Dans ce cas, la Cour de cassation précise qu’en l’absence de justification de la part du dirigeant de l’intérêt de l’entreprise, les achats de caisses de champagne ont nécessairement été effectués dans l’intérêt personnel du dirigeant. Cette présomption d’intérêt personnel constitue une véritable présomption de culpabilité.

Or, à partir de cette présomption de culpabilité, le dirigeant est conduit à démontrer son innocence. La charge de la preuve est alors inversée : c’est alors au dirigeant de démontrer que son acte répond à l’intérêt social.

En principe, c’est à l’autorité de poursuite de démontrer tous les éléments caractérisant l’infraction d’ABS. Dès lors, à défaut d’être commis dans un intérêt personnel, le dirigeant ne peut être condamné. Même si le dirigeant commet un acte contraire à l’intérêt de la société, mais ne poursuit aucun but personnel, le délit d’abus de biens sociaux n’est pas constitué.

Pour la Cour de cassation, c’est au dirigeant de prouver que l’achat de champagne n’était pas pour son intérêt personnel. VAKS-Stock Agency/Shutterstock

Cette décision dans l’affaire des caisses de champagne pourrait donc, en renforçant la jurisprudence favorable à la présomption d’intérêt personnel, avoir des répercussions sur le plan managérial.

Conséquences managériales

Ces répercussions concernent les conséquences de ces présomptions de culpabilité en matière d’abus de biens sociaux parce qu’elles limitent d’une certaine manière la liberté d’entreprendre du chef d’entreprise.

En effet, d’abord la prise de risque est inhérente à la vie des affaires. Ensuite, la frontière entre le caractère frauduleux du risque pris qui peut déboucher sur une condamnation pour ABS, et le risque normal d’entreprise peut sembler de cette manière étroite.

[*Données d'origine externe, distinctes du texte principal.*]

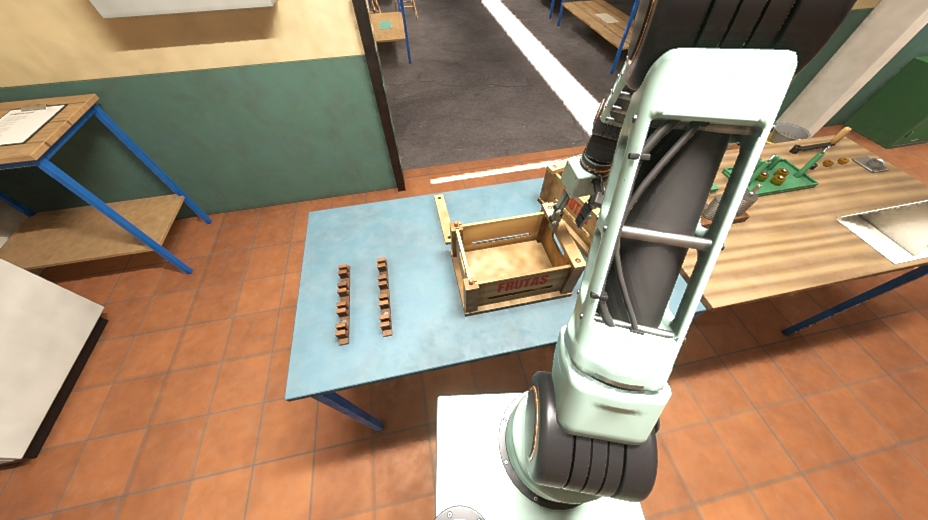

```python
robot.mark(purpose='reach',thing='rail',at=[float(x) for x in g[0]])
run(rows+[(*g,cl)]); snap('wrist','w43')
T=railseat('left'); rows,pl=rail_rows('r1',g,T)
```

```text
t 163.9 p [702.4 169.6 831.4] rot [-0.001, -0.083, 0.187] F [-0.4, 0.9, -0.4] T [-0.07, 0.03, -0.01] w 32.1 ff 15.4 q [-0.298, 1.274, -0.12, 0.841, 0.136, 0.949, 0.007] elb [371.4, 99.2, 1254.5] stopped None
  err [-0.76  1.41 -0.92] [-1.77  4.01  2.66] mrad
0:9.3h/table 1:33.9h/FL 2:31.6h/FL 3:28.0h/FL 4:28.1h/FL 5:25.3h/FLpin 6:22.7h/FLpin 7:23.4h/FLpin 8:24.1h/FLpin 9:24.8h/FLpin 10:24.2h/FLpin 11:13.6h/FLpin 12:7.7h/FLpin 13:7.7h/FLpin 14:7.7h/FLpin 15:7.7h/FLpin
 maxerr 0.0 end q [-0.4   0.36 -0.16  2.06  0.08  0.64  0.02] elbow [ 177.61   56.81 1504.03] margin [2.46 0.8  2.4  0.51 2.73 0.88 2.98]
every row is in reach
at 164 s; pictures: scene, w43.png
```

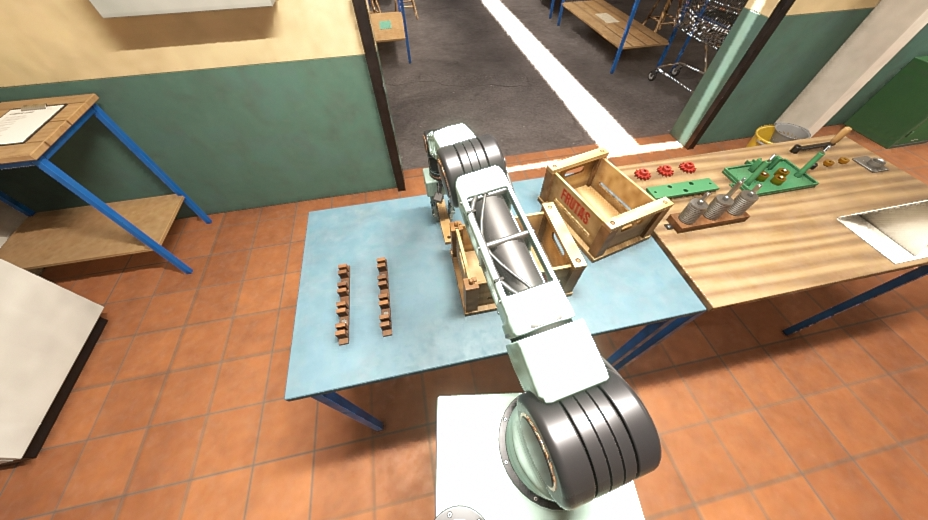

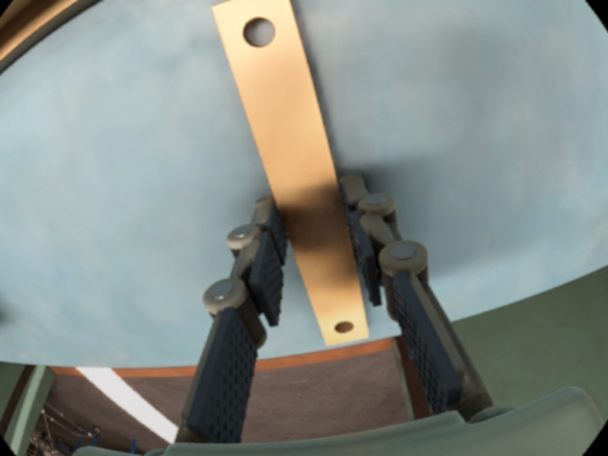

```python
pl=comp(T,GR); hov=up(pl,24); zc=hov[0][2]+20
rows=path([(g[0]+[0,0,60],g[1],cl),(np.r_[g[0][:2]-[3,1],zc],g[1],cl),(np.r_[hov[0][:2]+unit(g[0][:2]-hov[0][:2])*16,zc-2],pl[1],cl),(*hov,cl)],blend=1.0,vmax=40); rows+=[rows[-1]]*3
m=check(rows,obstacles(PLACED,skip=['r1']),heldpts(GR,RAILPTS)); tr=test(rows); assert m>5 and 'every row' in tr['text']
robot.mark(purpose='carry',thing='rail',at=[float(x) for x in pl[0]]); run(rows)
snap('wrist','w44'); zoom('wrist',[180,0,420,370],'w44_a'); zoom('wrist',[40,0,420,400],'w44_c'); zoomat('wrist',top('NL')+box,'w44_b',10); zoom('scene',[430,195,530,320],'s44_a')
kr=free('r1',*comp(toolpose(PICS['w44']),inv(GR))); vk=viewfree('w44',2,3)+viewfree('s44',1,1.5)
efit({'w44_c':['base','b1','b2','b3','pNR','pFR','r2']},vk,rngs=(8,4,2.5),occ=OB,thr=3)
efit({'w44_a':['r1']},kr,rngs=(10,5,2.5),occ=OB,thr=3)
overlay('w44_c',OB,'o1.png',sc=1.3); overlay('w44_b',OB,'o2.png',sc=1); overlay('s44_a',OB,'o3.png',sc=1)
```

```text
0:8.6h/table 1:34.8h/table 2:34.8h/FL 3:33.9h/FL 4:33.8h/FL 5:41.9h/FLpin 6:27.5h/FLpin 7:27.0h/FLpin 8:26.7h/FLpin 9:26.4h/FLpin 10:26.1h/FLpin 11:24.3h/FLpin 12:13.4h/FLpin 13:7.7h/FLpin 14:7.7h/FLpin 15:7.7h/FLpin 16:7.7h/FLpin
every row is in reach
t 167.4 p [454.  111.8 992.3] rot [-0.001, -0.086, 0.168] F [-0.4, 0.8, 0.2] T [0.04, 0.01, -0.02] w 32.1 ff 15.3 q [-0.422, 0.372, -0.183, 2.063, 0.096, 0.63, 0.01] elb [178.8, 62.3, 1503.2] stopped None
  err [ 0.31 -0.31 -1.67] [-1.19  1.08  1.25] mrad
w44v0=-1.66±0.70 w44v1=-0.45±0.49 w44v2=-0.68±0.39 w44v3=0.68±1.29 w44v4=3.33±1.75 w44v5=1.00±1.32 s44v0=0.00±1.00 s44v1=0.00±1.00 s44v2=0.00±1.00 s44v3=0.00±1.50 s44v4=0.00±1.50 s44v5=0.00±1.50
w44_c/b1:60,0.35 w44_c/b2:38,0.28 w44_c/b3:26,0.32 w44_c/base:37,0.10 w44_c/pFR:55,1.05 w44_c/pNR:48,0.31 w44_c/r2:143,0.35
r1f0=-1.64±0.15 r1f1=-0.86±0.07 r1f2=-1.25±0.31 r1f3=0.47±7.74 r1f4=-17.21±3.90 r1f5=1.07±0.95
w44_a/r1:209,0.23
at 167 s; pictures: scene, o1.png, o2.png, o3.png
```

Enfin, il convient de rappeler qu’en matière pénale, le principe de la présomption d’innocence est de mise. Or, si les juges instaurent des présomptions de culpabilité facilitant la preuve de la fraude, cela revient pour le dirigeant à prouver son innocence. Or, le dirigeant peut prendre des risques préjudiciables à la vie de l’entreprise sans que ce risque ne vise un quelconque détournement frauduleux. Le type de responsabilité n’est pas de même nature. La nature répressive de la fraude aboutit à des peines privatives de liberté, et non à une simple responsabilité civile.

Surtout, le dispositif légal, bien entendu fondamental à la compréhension de la répression de l’abus de biens sociaux, ne permet aujourd’hui d’imposer aucune manière de caractériser l’intérêt personnel, ce qui pose des problèmes d’interprétation sur le terrain à la fois pour les dirigeants d’entreprise et les magistrats, confrontés à la diversité de fonctionnement des entreprises.